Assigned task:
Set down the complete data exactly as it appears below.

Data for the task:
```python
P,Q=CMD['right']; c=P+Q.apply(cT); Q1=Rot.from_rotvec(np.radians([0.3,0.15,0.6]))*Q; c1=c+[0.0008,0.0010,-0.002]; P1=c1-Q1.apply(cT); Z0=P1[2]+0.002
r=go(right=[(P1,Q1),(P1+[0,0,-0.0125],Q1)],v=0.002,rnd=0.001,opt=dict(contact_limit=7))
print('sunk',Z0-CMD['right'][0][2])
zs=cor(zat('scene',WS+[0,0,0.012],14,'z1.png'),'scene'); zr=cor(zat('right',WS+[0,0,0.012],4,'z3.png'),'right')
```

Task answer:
```python
P,Q=CMD['right']; c=P+Q.apply(cT); Q1=Rot.from_rotvec(np.radians([0.3,0.15,0.6]))*Q; c1=c+[0.0008,0.0010,-0.002]; P1=c1-Q1.apply(cT); Z0=P1[2]+0.002
r=go(right=[(P1,Q1),(P1+[0,0,-0.0125],Q1)],v=0.002,rnd=0.001,opt=dict(contact_limit=7))
print('sunk',Z0-CMD['right'][0][2])
zs=cor(zat('scene',WS+[0,0,0.012],14,'z1.png'),'scene'); zr=cor(zat('right',WS+[0,0,0.012],4,'z3.png'),'right')
```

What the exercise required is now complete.